The statement of the soundness theorem in both propositional and predicate logic is as follows:
$\Sigma \vdash \alpha \rightarrow \Sigma \vDash \alpha$ for $\Sigma \subseteq W, \alpha \in W$ where $W$ is the set of well formed formulas of our language, and suppose that our axiom system is $T$, the set of all tautologies. I want to prove the theorem, and it seems the most common tactic (and has been suggested to me) is to use induction on the length of $\alpha.$ Since $\Sigma \vdash \alpha$, there must have been some deduction sequence $(\alpha_1,\alpha_2,\alpha_3,....\alpha_n=\alpha)$ for $\alpha_i \in \Sigma$. Then, each $\alpha_i$ has arisen from one of the following:
- $\alpha_i$ was part of the hypotheses,
- $\alpha_i$ is a tautology
- $\alpha_i$ followed from an earlier $\alpha_j$ by the way of modus ponens.

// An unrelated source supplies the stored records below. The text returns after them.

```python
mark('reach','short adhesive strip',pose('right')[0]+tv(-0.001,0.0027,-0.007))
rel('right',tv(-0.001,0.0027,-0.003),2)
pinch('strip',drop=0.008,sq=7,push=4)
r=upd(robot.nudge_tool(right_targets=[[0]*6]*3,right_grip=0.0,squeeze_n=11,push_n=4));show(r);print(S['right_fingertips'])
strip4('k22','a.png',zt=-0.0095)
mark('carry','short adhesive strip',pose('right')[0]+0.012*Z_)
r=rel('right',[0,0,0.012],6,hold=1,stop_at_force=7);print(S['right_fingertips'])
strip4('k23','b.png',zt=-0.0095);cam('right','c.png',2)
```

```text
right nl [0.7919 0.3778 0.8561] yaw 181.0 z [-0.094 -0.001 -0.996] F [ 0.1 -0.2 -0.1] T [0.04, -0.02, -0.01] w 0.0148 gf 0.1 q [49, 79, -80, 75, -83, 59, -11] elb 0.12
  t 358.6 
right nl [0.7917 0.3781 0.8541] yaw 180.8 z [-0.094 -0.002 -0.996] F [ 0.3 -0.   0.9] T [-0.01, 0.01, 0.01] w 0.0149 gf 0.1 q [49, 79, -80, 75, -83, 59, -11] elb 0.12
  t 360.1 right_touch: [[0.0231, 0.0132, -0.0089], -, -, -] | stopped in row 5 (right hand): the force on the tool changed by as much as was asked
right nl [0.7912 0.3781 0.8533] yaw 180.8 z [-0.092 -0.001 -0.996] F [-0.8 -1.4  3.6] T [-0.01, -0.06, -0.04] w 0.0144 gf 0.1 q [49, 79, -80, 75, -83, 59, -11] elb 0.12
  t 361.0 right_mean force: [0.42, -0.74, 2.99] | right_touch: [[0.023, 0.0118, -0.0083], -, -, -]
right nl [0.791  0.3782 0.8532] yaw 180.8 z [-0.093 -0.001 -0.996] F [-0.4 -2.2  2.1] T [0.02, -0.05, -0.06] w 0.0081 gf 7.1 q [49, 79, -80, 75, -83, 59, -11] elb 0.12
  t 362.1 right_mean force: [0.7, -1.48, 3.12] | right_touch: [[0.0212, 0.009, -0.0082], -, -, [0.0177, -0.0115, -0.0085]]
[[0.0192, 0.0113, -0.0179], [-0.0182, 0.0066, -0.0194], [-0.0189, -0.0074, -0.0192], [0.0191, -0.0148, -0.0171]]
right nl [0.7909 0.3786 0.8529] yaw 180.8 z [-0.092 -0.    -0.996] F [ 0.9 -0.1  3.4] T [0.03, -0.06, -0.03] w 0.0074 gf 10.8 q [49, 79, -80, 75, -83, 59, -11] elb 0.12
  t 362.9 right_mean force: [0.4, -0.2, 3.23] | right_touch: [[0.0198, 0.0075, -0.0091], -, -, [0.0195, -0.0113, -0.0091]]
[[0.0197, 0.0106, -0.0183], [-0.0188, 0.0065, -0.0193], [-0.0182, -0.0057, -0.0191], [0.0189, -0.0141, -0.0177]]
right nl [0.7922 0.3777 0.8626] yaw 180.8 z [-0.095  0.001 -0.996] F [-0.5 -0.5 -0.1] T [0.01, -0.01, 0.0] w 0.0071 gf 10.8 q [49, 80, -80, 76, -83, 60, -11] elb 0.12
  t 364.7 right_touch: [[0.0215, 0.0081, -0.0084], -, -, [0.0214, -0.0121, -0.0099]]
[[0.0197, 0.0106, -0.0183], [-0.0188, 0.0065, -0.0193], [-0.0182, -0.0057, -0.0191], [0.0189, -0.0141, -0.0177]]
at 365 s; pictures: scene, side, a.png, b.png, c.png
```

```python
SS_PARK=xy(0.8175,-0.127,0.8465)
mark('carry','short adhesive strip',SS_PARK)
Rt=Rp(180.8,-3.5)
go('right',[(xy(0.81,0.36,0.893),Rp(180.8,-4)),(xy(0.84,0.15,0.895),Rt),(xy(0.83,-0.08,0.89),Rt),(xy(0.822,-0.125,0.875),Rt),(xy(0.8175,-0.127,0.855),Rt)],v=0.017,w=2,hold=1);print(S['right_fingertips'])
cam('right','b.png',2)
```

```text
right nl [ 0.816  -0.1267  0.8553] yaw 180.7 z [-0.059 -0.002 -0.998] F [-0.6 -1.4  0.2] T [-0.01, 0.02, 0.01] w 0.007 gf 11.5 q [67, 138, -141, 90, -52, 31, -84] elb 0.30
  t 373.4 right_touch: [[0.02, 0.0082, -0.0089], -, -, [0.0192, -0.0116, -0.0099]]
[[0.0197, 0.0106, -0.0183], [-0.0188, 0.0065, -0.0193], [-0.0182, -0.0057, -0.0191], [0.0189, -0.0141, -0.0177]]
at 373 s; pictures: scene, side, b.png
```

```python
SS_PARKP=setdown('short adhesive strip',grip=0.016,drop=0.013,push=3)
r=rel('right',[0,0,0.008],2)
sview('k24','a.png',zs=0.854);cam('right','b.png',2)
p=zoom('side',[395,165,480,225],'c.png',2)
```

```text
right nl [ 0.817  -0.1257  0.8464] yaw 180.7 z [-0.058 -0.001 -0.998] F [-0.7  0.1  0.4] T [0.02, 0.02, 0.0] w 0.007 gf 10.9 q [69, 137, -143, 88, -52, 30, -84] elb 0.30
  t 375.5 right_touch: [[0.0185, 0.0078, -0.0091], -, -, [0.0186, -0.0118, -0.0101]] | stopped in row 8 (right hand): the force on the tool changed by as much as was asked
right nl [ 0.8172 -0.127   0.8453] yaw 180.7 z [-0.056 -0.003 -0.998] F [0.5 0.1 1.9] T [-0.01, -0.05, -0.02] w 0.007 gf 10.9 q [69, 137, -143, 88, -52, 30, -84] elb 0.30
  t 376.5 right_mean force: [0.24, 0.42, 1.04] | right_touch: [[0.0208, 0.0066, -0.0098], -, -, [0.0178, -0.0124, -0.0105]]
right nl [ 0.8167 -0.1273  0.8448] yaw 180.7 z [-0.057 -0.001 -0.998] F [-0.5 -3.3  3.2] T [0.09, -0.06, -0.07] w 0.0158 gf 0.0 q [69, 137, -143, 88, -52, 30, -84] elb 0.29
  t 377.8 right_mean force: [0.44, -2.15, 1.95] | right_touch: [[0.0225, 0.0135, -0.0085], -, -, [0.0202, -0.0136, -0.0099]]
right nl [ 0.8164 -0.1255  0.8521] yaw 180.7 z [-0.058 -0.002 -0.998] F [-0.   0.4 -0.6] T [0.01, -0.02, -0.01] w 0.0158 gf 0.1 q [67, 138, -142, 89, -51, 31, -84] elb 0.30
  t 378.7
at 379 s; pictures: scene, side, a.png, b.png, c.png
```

If $\alpha$ falls into one of the first 2 categories we are finished. Then through the process of elimination we want to use induction should $\alpha$ occur as the result of modus ponens. How exactly is this accomplished? It seems that there are many ways for $\alpha_i$ to follow as a result of modus ponens - perhaps it is the result of $\alpha_j \rightarrow \alpha_i$, or perhaps $\alpha_j \iff \alpha_i$ or maybe even $(\alpha_k \rightarrow \alpha_j) \rightarrow \alpha_i$. How many cases are there?